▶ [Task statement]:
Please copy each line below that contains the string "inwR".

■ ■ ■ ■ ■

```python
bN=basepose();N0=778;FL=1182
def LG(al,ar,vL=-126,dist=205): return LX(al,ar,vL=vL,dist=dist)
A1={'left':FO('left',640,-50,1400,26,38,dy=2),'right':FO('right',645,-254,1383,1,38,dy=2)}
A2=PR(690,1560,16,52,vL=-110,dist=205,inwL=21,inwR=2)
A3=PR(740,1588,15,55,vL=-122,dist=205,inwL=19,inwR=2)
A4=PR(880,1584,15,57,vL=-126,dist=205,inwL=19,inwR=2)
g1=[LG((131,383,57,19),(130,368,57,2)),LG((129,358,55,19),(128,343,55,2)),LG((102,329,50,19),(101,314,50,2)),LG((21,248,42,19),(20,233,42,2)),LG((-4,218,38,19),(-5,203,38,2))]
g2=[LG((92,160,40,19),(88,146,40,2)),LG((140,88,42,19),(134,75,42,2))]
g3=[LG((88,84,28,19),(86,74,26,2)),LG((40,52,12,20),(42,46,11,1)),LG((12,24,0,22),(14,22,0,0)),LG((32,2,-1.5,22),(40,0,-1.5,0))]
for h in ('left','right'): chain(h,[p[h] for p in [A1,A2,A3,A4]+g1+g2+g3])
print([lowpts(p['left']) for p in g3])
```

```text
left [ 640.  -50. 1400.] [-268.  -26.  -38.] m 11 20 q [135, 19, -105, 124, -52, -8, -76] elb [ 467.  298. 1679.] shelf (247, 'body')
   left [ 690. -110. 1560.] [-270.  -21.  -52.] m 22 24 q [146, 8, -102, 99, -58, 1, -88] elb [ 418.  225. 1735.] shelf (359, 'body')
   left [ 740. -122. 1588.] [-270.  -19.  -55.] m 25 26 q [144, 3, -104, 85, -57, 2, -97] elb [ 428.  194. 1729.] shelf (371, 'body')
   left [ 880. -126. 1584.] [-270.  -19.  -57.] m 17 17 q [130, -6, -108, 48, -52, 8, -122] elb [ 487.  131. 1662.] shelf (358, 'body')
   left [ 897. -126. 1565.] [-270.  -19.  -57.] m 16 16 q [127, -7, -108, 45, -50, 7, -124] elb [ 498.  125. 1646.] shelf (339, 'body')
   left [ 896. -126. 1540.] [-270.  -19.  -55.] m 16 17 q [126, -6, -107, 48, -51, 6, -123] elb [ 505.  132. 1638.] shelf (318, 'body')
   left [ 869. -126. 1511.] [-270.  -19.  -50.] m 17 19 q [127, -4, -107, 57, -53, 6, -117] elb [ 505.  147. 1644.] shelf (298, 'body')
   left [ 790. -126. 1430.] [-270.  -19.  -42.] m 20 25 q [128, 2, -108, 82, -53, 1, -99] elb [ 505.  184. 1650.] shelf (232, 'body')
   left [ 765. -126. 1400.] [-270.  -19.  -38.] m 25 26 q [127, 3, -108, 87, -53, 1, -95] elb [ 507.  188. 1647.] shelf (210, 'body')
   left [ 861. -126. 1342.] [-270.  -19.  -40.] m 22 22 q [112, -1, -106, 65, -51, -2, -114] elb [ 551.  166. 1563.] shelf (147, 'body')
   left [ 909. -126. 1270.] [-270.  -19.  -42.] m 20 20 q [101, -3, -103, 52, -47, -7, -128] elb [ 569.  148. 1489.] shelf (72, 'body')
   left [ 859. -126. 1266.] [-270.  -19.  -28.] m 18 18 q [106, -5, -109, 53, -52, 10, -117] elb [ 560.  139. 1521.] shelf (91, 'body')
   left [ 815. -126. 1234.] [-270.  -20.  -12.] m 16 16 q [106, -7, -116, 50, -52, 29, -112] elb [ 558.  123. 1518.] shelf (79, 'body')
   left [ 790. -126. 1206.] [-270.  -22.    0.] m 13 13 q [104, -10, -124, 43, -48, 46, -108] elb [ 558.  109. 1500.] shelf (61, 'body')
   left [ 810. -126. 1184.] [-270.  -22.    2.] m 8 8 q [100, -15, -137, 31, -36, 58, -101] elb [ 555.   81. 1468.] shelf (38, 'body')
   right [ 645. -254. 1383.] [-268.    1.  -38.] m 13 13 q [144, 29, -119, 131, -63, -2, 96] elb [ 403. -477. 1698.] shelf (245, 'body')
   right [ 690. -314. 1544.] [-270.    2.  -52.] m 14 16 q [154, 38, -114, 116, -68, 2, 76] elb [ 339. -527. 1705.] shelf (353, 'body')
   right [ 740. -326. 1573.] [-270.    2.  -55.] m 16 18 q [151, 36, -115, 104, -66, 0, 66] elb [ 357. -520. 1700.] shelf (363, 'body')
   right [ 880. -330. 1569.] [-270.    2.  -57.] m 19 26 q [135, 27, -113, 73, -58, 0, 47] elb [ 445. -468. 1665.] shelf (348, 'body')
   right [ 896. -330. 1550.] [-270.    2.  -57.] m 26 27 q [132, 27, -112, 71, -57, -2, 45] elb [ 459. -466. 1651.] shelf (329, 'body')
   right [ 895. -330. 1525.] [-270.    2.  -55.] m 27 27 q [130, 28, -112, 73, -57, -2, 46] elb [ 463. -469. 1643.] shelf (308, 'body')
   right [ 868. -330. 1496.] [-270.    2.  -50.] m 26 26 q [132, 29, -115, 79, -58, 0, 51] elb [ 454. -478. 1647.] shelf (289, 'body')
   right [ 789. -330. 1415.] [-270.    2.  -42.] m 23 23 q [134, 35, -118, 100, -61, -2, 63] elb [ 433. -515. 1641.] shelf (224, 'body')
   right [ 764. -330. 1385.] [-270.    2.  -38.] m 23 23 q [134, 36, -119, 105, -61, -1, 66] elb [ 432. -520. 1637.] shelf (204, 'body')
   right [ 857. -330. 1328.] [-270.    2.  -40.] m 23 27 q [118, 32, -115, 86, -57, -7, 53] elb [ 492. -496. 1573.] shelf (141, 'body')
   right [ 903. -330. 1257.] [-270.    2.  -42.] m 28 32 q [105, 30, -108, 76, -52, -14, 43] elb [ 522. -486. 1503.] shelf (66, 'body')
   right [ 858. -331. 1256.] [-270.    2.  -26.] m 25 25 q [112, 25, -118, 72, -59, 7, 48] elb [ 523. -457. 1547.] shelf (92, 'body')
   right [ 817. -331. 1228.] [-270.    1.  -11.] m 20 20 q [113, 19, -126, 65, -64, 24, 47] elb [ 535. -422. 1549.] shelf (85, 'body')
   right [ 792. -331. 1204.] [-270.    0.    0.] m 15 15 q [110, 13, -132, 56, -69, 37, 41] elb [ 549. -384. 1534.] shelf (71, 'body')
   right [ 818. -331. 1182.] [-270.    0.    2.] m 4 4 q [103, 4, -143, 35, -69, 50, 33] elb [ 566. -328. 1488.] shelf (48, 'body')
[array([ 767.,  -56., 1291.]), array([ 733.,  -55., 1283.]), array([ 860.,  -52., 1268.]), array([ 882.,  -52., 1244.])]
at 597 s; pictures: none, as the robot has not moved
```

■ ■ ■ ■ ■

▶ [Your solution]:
A2=PR(690,1560,16,52,vL=-110,dist=205,inwL=21,inwR=2)
A3=PR(740,1588,15,55,vL=-122,dist=205,inwL=19,inwR=2)
A4=PR(880,1584,15,57,vL=-126,dist=205,inwL=19,inwR=2)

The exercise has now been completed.